Epi-collect: Data Collection During Video EEG Monitoring and at Patient's Home

Epilepsy Clinical Trial

Official title:
Epi-collect: Data Collection During Video EEG Monitoring and at Patient's Home

Clinical Trial Details — Status: Terminated

Administrative data
NCT number NCT03038191
Other study ID # CA-EPIPRO-TASMC-HOSP-02
Secondary ID
Status Terminated
Phase
First received
Last updated
Start date March 8, 2017
Est. completion date June 30, 2019

Study information
Verified date September 2021
Source Medial Research Ltd.
Contact n/a
Is FDA regulated No
Health authority
Study type Observational

Clinical Trial Summary

Epilepsy is a group of neurological disorders characterized by propensity for spontaneous epileptic seizures. Epileptic seizures are the result of excessive and abnormal nerve cell activity in the brain. About 0.7-1% of the world population suffers from seizures.
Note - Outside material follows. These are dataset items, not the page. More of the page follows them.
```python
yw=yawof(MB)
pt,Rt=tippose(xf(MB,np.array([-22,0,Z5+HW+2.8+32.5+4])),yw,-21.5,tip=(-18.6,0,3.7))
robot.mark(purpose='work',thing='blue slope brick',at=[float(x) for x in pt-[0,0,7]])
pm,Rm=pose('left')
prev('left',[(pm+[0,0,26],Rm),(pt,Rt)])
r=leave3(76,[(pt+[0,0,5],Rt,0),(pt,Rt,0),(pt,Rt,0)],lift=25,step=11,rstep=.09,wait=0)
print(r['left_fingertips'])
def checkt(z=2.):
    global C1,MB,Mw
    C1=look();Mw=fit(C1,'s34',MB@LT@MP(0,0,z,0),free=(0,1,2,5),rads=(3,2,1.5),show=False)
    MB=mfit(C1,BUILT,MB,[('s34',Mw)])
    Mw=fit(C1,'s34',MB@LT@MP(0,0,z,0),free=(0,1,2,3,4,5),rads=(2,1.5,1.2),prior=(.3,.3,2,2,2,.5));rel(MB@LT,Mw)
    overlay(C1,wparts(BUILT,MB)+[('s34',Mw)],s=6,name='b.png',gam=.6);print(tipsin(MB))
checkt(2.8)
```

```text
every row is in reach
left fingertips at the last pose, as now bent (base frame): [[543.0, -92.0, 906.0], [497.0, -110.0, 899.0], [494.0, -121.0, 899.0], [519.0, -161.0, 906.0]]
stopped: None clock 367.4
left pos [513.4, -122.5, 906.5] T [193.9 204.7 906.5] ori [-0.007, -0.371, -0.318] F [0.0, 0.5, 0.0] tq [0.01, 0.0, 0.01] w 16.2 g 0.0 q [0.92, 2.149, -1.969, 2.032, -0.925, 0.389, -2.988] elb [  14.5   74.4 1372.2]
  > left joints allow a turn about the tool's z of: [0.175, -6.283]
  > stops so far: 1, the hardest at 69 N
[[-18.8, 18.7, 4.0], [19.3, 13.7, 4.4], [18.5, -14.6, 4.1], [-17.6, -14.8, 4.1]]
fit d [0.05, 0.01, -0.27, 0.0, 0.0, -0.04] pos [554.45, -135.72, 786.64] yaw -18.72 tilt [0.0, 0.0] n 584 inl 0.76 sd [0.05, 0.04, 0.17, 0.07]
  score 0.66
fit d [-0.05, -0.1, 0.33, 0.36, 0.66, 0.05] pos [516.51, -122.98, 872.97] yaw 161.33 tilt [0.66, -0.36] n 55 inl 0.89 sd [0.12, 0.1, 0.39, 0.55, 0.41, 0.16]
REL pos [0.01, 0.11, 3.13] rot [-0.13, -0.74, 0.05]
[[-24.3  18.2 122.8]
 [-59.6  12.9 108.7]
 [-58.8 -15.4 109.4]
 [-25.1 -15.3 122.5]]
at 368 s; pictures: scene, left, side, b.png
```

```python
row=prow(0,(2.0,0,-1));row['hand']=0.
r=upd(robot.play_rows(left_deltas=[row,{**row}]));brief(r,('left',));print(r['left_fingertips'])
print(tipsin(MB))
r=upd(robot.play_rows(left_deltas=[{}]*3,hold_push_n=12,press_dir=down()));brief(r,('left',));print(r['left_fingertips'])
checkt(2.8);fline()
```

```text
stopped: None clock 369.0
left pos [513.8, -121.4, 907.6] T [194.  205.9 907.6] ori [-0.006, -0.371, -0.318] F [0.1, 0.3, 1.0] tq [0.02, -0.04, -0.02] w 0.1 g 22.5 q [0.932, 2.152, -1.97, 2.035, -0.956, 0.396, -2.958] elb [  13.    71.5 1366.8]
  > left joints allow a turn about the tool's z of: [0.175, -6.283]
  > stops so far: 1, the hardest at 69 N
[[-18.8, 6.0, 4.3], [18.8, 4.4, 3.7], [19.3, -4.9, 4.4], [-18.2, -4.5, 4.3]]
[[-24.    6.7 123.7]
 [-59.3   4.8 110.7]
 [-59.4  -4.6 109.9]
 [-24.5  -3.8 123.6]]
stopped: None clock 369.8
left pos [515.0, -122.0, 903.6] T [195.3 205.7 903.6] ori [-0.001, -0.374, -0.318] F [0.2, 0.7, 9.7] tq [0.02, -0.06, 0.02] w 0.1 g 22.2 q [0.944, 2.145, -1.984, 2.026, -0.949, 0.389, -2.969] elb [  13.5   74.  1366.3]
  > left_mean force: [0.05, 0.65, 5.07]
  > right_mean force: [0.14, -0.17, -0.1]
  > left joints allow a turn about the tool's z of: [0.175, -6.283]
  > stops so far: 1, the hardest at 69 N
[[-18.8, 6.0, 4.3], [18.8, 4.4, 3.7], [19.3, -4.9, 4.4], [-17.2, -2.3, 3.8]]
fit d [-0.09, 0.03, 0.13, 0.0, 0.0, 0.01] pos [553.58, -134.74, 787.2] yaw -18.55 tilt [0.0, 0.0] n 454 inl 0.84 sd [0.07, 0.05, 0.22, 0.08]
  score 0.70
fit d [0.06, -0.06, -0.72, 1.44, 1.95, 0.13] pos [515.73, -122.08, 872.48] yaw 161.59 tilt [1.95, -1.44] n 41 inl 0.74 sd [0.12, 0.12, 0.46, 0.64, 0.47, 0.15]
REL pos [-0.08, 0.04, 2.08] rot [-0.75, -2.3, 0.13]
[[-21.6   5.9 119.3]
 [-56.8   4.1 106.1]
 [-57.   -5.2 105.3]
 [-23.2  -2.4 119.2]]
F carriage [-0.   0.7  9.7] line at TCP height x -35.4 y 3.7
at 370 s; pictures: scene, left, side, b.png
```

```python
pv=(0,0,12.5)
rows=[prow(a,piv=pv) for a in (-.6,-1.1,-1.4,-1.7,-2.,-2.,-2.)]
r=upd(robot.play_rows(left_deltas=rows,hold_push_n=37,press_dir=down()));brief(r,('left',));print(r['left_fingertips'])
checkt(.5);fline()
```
The most common treatment is based on seizure medications that enables about 2/3 of the patients to control their seizures. However, about 20 million patients worldwide, suffer from unpredictable seizures without remedy, and are resistant to medication. In this study EEG and other physiologic signals are collected using wearable sensors, from Epilepsy patients who are at risk of experiencing seizures. The collected signals will be used for developing algorithms that may identify pre-seizure and seizure related periods.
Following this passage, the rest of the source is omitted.